Portuguese explorers discovered Diego Garcia in the early sixteenth century. The island's name is believed to have come from either the ship's captain or the navigator on that early voyage of discovery.

The islands remained uninhabited until the 18th century when the French established copra plantations using slave labour. Diego Garcia became a possession of the United Kingdom after the Napoleonic wars, and from 1814 to 1965 it was a dependency of Mauritius.

In 1914, the island was visited by the German cruiser SMS Emden.
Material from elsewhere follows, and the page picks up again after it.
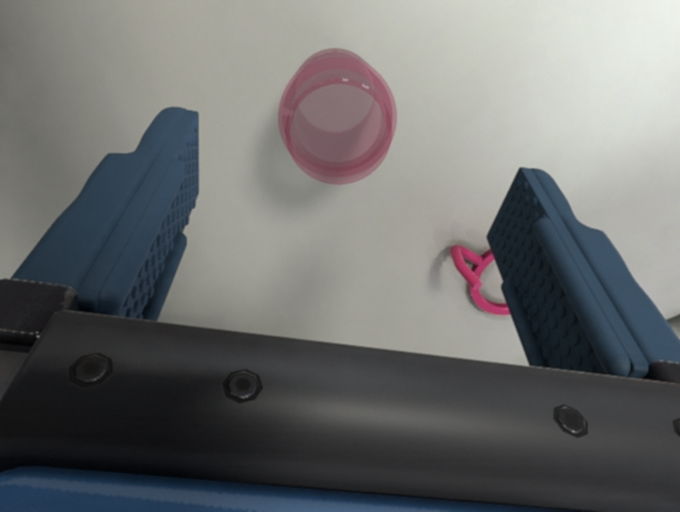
In 1965, the Chagos Islands, which include Diego Garcia, were detached from Mauritius to form part of the British Indian Ocean Territories (BIOT). In 1966 the crown bought the islands and plantations, which had been under private ownership and which had not been profitable with the introduction of new oils and lubricants. In 1971, the plantations were closed because of the agreement between the United Kingdom and the United States to make Diego Garcia available to the U.S. as a military base. No payment was made as part of this arrangement, although it has been claimed that the United Kingdom received a US$14 million discount on the acquisition of Polaris missiles from the United States.[3] The agreement forbids any other economic activity on the island.
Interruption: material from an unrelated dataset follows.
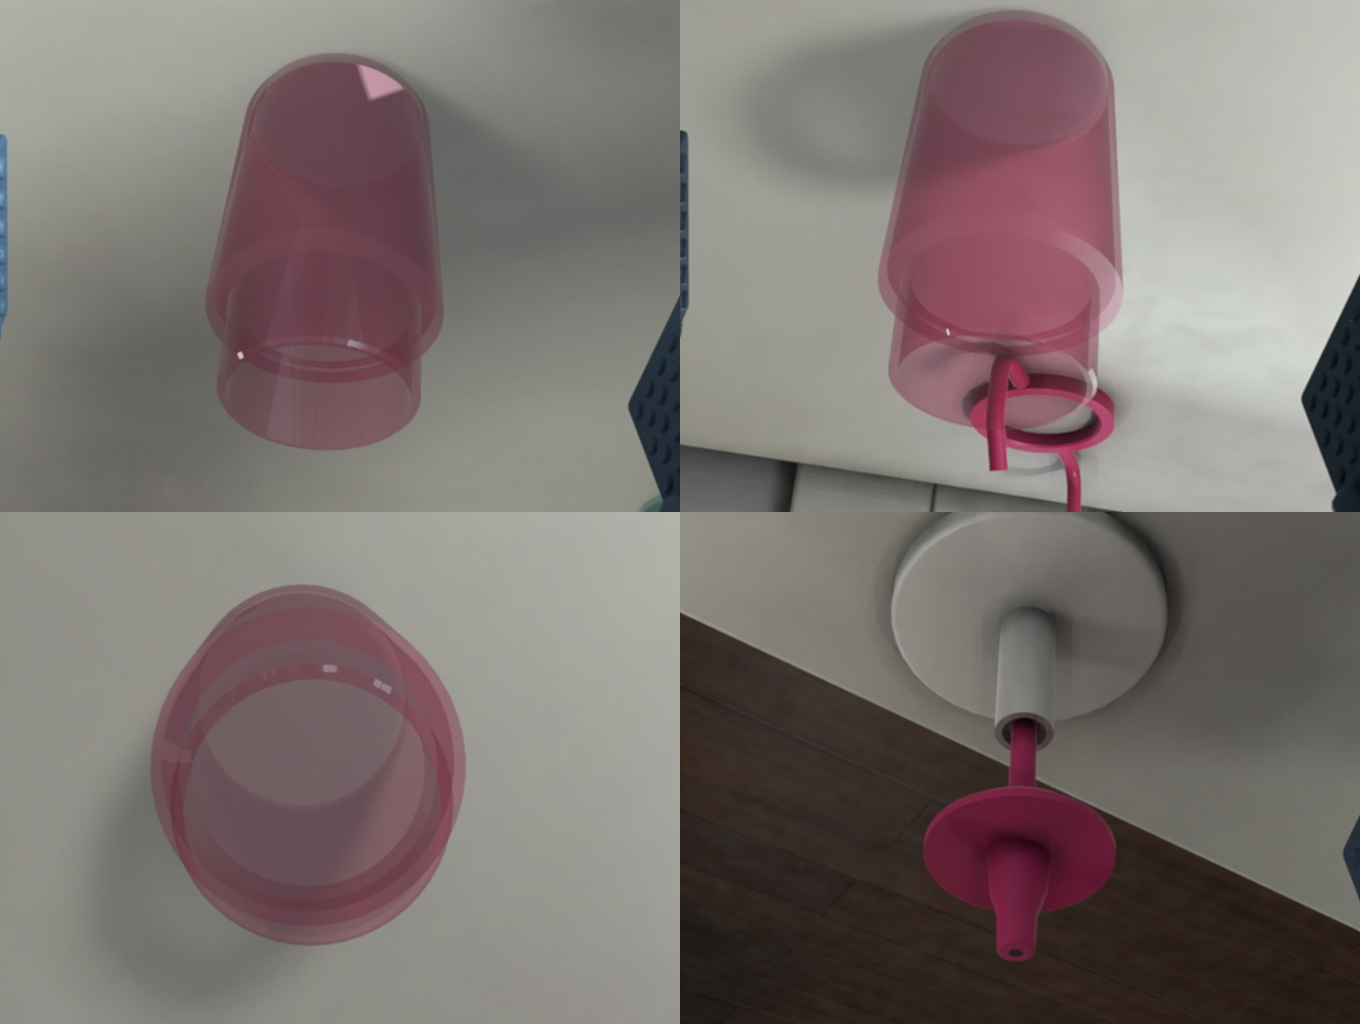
Until 1971 Diego Garcia had a native population of 2,000 Chagossians or Ilois, descendants of Indian workers and African slaves who had been brought to the island in the eighteenth and nineteenth centuries to work on the coconut and copra plantations. They lived in three settlements: East Point, the main settlement on the eastern rim of the atoll; Minni Minni, 4.5 km (2.75 mi) north of East Point; and Pointe Marianne, on the western rim. The islanders were forcibly depopulated to the Seychelles and then to Mauritius using controversial techniques by the UK government[4]. Since their expulsion the Chagossians have continually asserted their right to return to Diego Garcia. In April 2006, 102 Chagossians were allowed to visit Diego Garcia for a week, to tend to graves and visit their birthplaces. For a good general history of the Islands and what happened to the Ilois, refer to The Minority Rights Group Report No 54 - 'Diego Garcia: a contrast to the Falklands.

SOURCE: Wikipedia Diego Garcia

Like many other places in the South pacific... what could be a Paradise is now so only for the handful of Military people that serve on the islands...

Paradise Lost...  to the Military Machine...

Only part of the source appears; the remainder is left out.